Infrastructure concerns highway I-69 and connecting the Rio Grande Valley region to San Antonio and interstate highway were one of the topics discussed during the morning meeting.

I-69, which covers the lower Rio Grande Valley, Laredo, ports of Brownsville, Corpus Christi, and Houston, all to the bordering north town of Texarkana, remains one of the main unsegmented interstate highways systems in Texas.

With construction still underway in the Texas Department of Transportation’s Pharr District, the lower RGV has miles worth of transportation gaps to northern cities such as Corpus Christi and San Antonio.

Effective transportation is a resource needed especially for those seeking careers beyond the valley, a factor brought up by Garza for vocation or trade education expansion in the Valley.

Courtesy of the City of Edinburg

Garza touched on expanding education opportunities by adding post-high school vocational and certification schools for those seeking a career in the labor force.

“It looks a lot the same, San Antonio and down [in] our area. We have a very young labor force but unfortunately…it doesn’t have the education we’d like to see to lure jobs here,” said Garza. “We’re talking about how we can integrate programs that can help us help the kids that want to continue some kind of higher education. Or, provide some kind of technical skill so they can get into the labor force.”

The Edinburg mayor said that alternative education pathways like these will help reduce poverty for residents.

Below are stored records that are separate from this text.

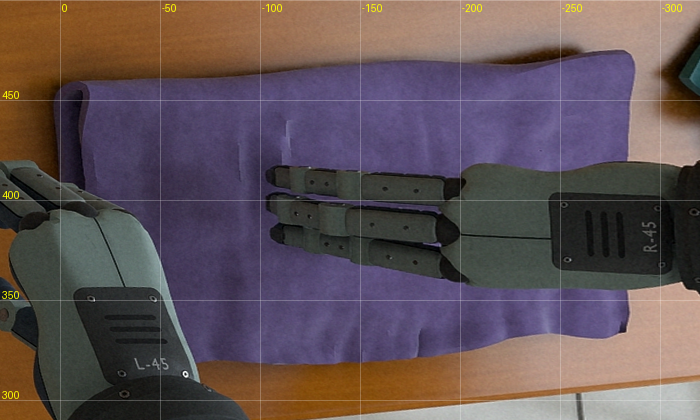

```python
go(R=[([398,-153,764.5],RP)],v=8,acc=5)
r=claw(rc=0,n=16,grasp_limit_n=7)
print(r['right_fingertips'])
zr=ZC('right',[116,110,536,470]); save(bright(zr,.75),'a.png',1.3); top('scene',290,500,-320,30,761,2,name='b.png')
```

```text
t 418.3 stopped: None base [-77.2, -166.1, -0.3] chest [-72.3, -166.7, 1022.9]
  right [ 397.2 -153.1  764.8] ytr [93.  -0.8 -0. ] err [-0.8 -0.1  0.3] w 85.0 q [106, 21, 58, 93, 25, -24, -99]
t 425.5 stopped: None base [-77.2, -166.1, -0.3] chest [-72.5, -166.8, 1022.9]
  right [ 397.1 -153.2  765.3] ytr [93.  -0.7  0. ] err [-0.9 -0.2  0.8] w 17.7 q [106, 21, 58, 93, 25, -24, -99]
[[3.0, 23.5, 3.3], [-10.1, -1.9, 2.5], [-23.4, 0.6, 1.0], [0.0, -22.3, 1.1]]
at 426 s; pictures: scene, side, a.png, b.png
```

The South Texas mayors also briefly touched on the border narrative following their endorsement of the bi-partisan border bill coined by President Joe Biden last month.

“There needs to be a solution to this immigration challenge we have,” said Garza. “And that bipartisan bill, we felt, represented a good start.”

However, Garza emphasized the bill’s job in not giving ‘everyone what they want’ in terms of a partisan border and immigration policy. Yet, he and the South Texas Alliance of Cities backs it.

“When the President came down, he alluded to that. Because we, as mayors, we’re here to make decisions and get things done for our cities. We can’t put things off.”

The STAC mayors finished their meeting at the Museum of South Texas History, where they met with cultural community leaders and the Edinburg 2040 Youth Advisory Council to discuss concerns young citizens want to see change in the future.

The STAC looks forward to holding its next quarterly meeting in the summer, with its next stop in Brownsville, Texas.